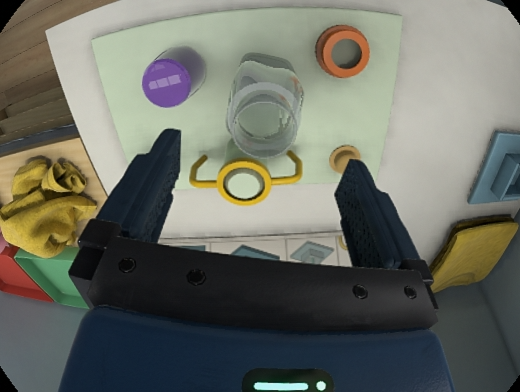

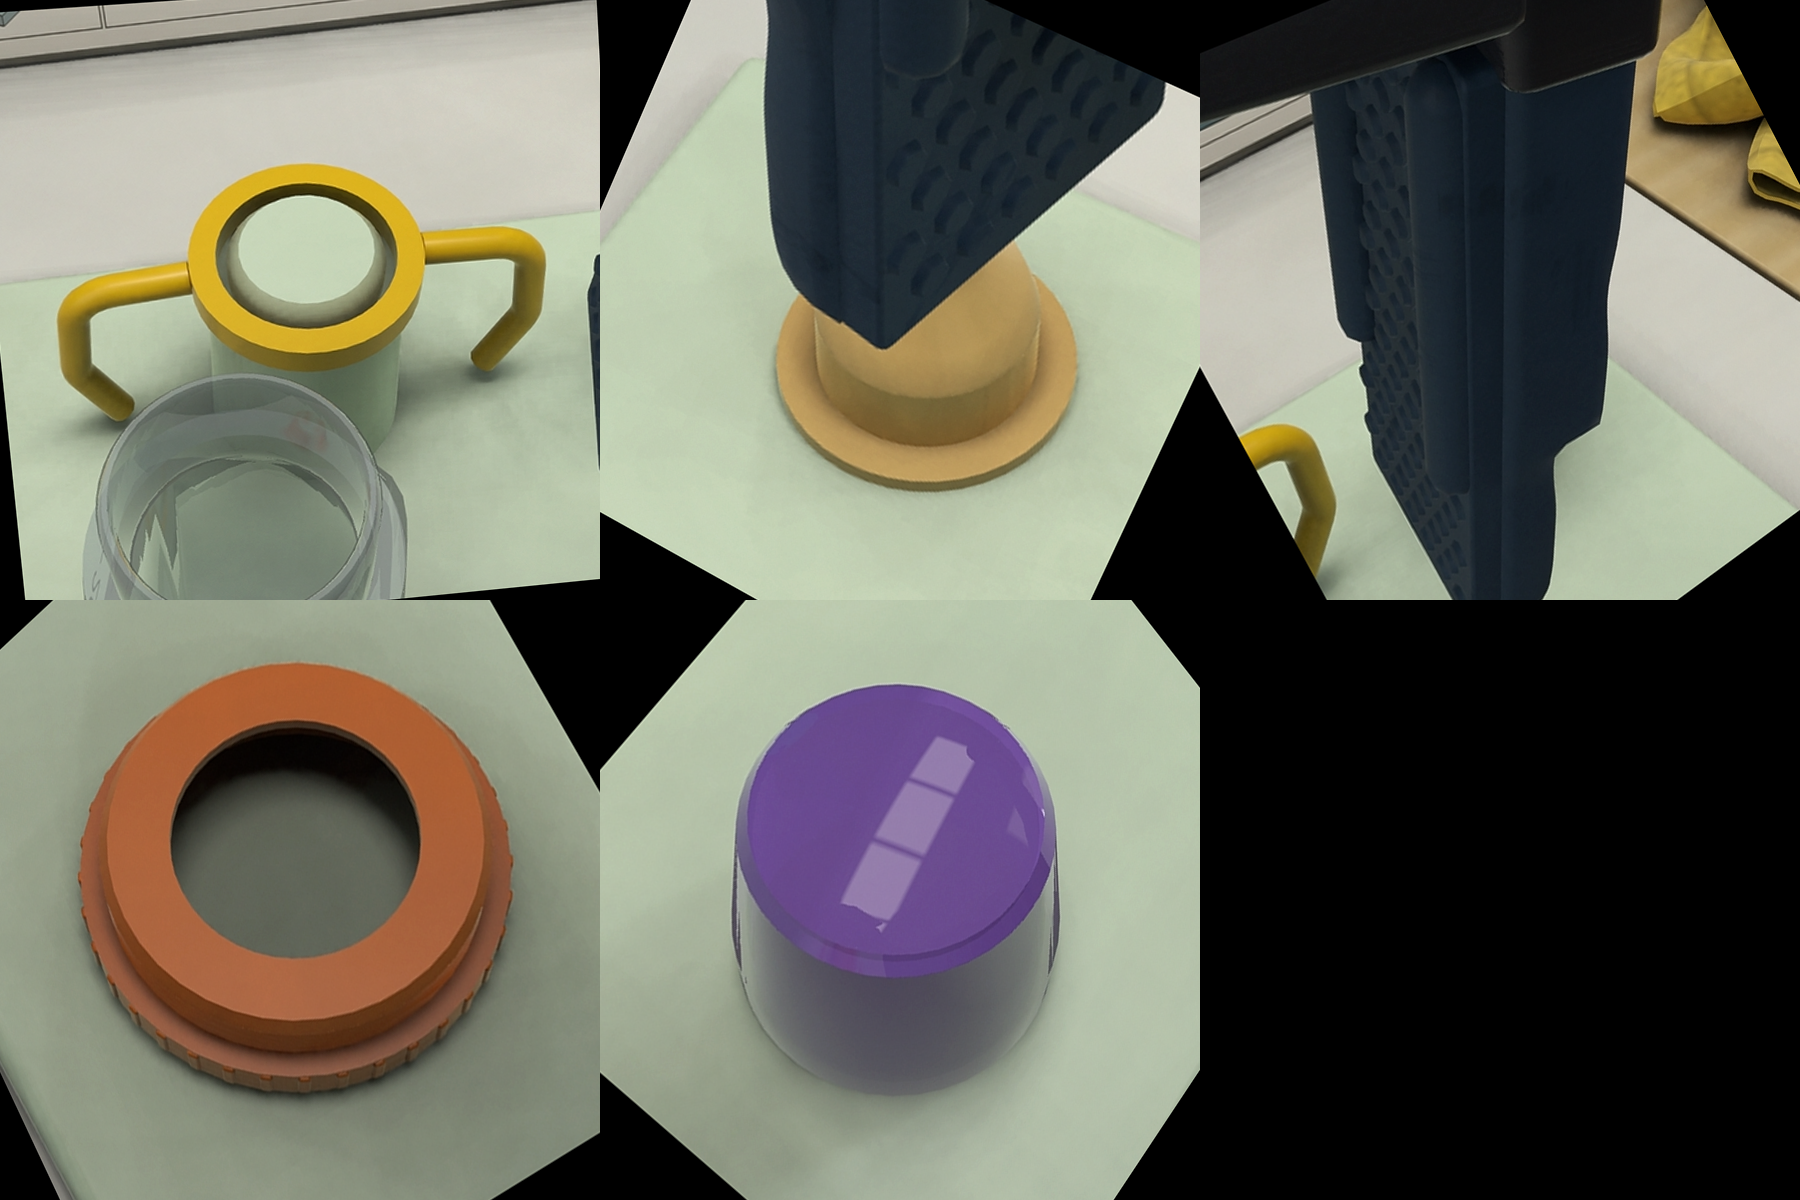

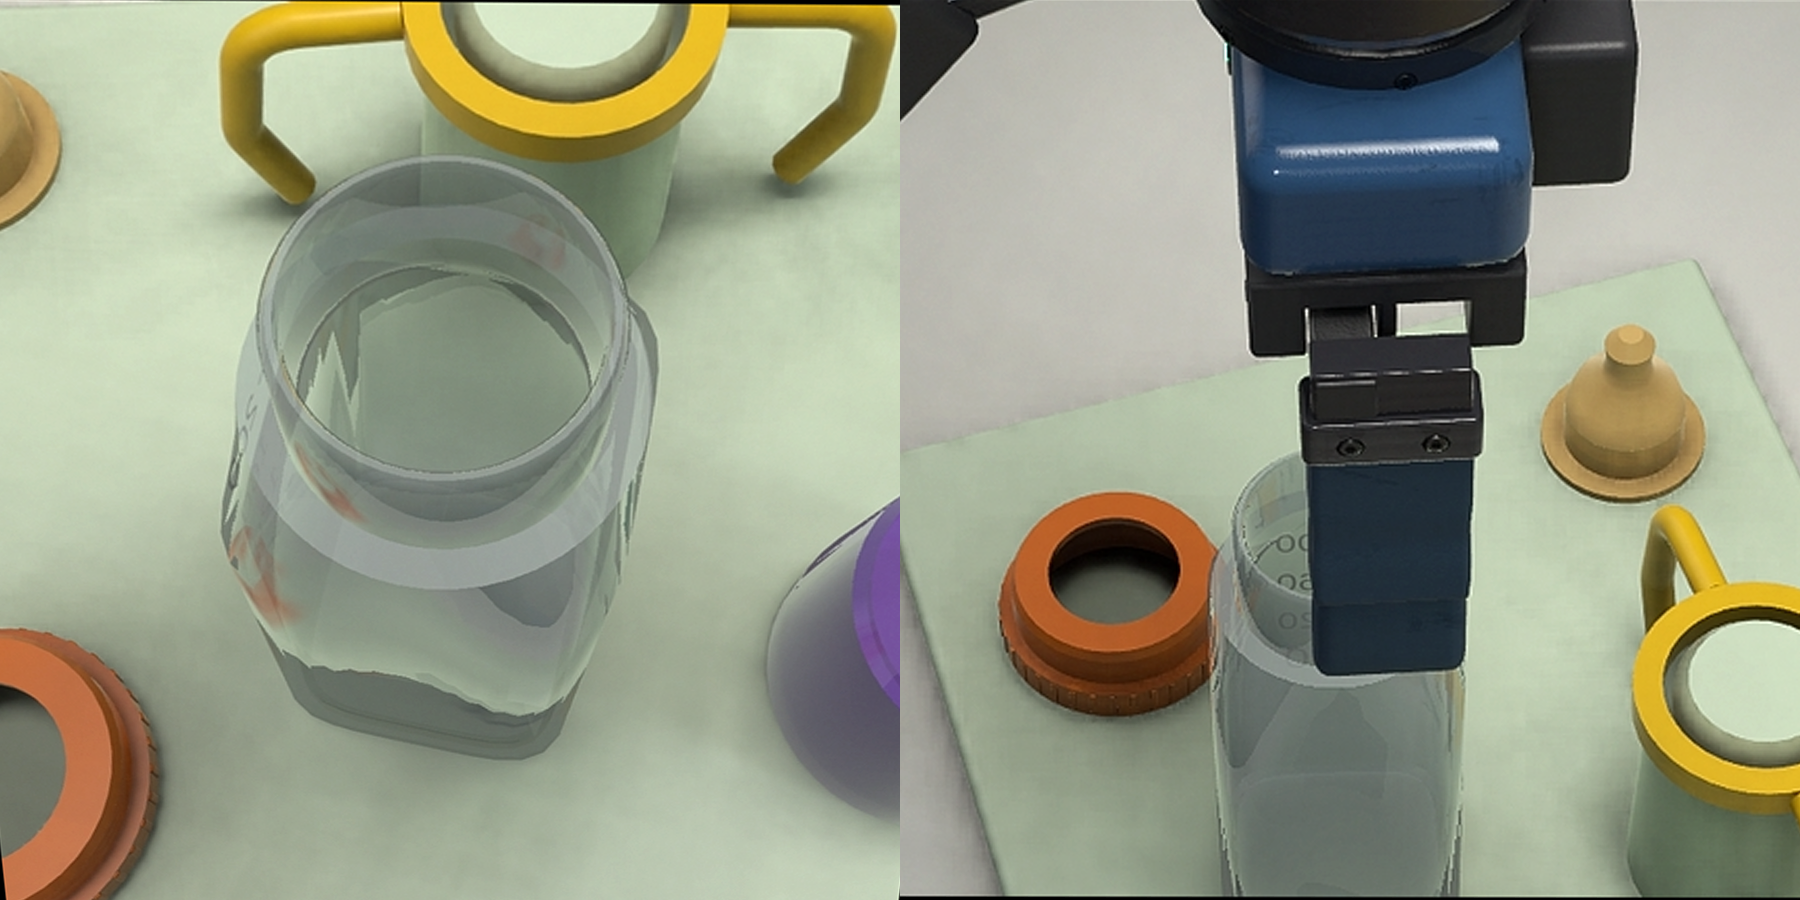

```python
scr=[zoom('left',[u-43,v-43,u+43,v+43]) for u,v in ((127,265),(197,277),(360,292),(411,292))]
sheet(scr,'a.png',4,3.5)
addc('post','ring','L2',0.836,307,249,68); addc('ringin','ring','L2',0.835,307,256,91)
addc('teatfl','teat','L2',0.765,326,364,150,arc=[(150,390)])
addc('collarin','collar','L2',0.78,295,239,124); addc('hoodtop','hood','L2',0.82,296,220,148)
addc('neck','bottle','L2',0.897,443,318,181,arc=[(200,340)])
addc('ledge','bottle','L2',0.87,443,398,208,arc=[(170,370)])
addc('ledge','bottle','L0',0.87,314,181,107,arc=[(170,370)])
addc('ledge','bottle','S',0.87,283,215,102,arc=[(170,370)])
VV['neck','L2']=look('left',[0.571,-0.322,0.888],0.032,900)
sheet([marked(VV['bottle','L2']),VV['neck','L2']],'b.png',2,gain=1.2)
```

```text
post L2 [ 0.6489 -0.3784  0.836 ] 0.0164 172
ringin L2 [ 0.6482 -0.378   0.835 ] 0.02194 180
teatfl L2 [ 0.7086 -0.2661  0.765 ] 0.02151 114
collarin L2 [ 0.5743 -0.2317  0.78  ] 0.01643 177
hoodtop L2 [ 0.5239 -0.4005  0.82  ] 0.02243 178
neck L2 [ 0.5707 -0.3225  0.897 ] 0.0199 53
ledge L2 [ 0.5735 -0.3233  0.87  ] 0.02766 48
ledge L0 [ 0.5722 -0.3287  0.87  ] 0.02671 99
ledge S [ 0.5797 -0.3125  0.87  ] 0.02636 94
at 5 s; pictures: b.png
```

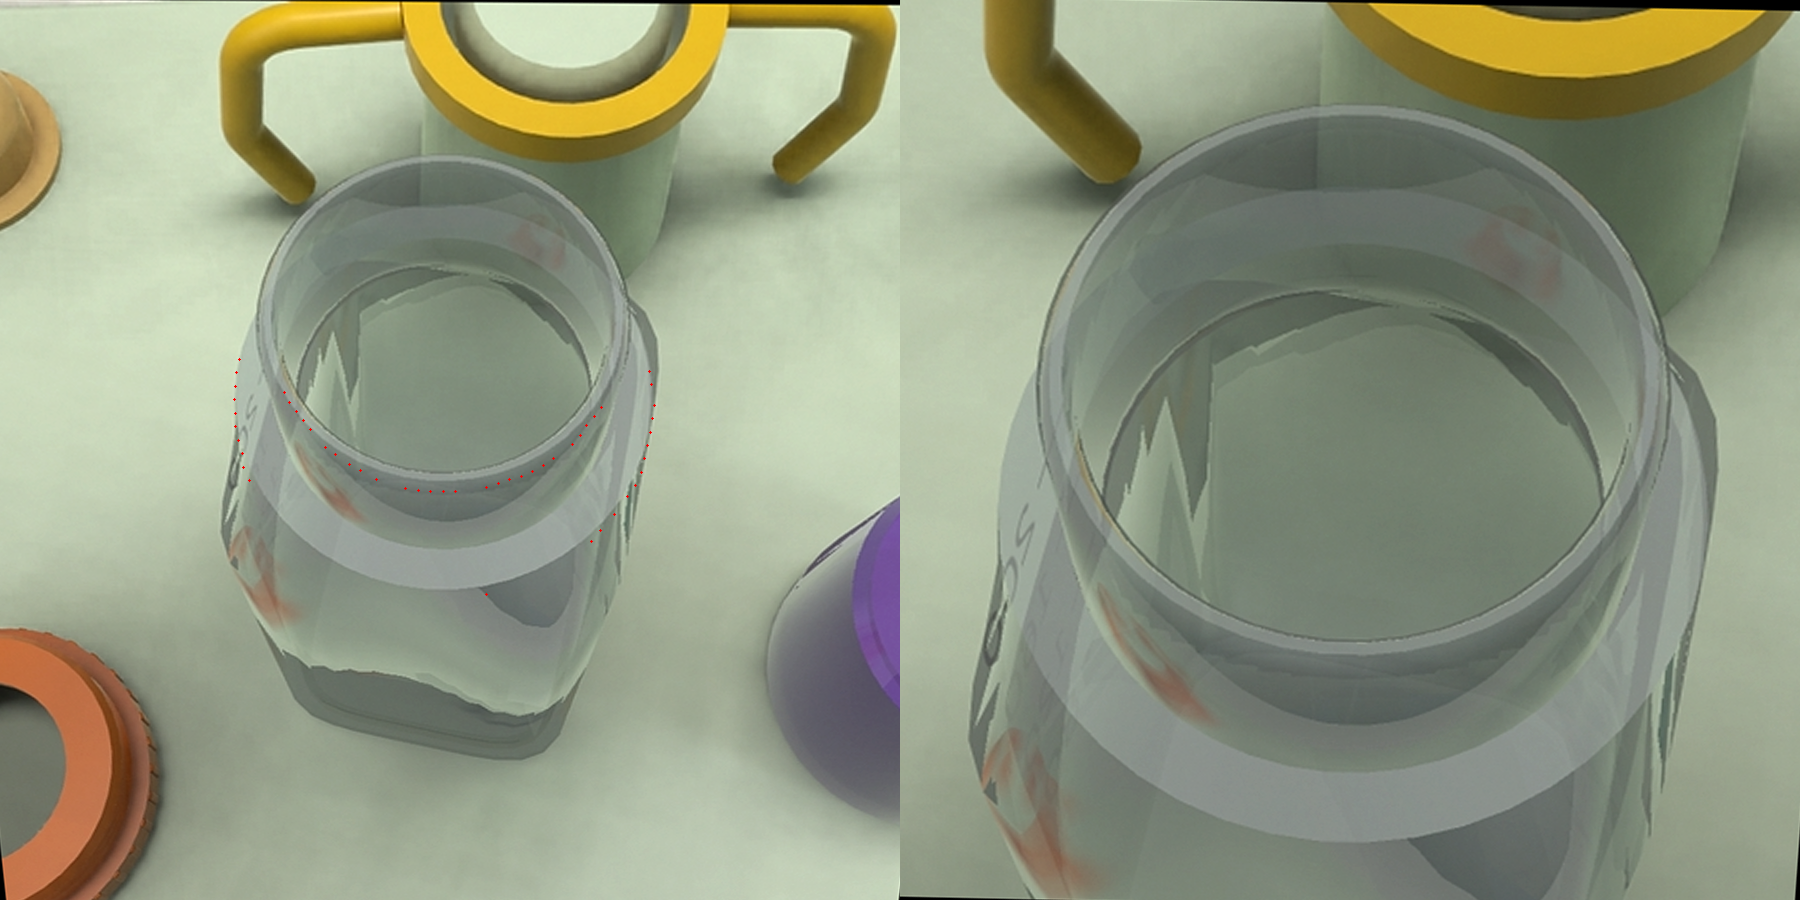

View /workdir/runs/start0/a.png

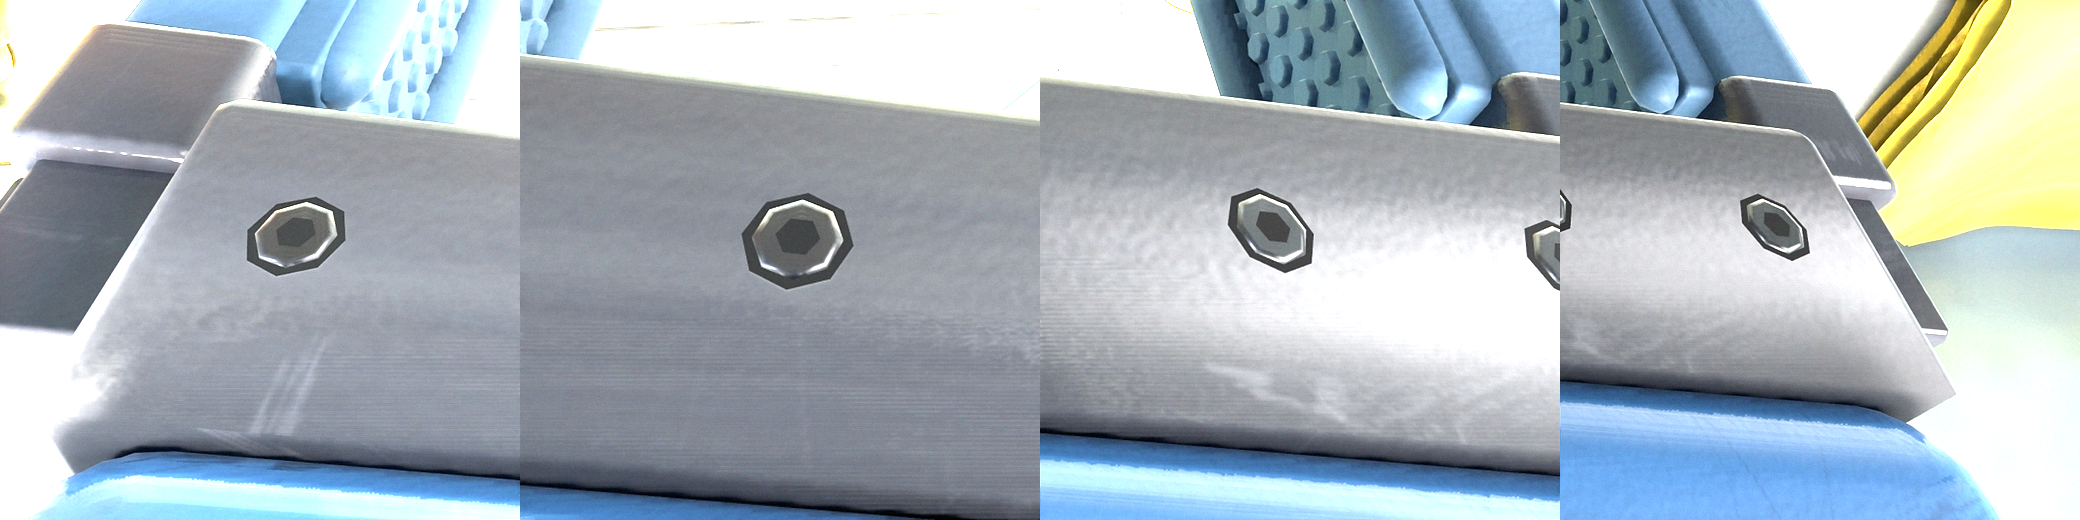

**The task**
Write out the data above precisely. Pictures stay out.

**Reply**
```python
scr=[zoom('left',[u-43,v-43,u+43,v+43]) for u,v in ((127,265),(197,277),(360,292),(411,292))]
sheet(scr,'a.png',4,3.5)
addc('post','ring','L2',0.836,307,249,68); addc('ringin','ring','L2',0.835,307,256,91)
addc('teatfl','teat','L2',0.765,326,364,150,arc=[(150,390)])
addc('collarin','collar','L2',0.78,295,239,124); addc('hoodtop','hood','L2',0.82,296,220,148)
addc('neck','bottle','L2',0.897,443,318,181,arc=[(200,340)])
addc('ledge','bottle','L2',0.87,443,398,208,arc=[(170,370)])
addc('ledge','bottle','L0',0.87,314,181,107,arc=[(170,370)])
addc('ledge','bottle','S',0.87,283,215,102,arc=[(170,370)])
VV['neck','L2']=look('left',[0.571,-0.322,0.888],0.032,900)
sheet([marked(VV['bottle','L2']),VV['neck','L2']],'b.png',2,gain=1.2)
```

```text
post L2 [ 0.6489 -0.3784  0.836 ] 0.0164 172
ringin L2 [ 0.6482 -0.378   0.835 ] 0.02194 180
teatfl L2 [ 0.7086 -0.2661  0.765 ] 0.02151 114
collarin L2 [ 0.5743 -0.2317  0.78  ] 0.01643 177
hoodtop L2 [ 0.5239 -0.4005  0.82  ] 0.02243 178
neck L2 [ 0.5707 -0.3225  0.897 ] 0.0199 53
ledge L2 [ 0.5735 -0.3233  0.87  ] 0.02766 48
ledge L0 [ 0.5722 -0.3287  0.87  ] 0.02671 99
ledge S [ 0.5797 -0.3125  0.87  ] 0.02636 94
at 5 s; pictures: b.png
```


View /workdir/runs/start0/a.png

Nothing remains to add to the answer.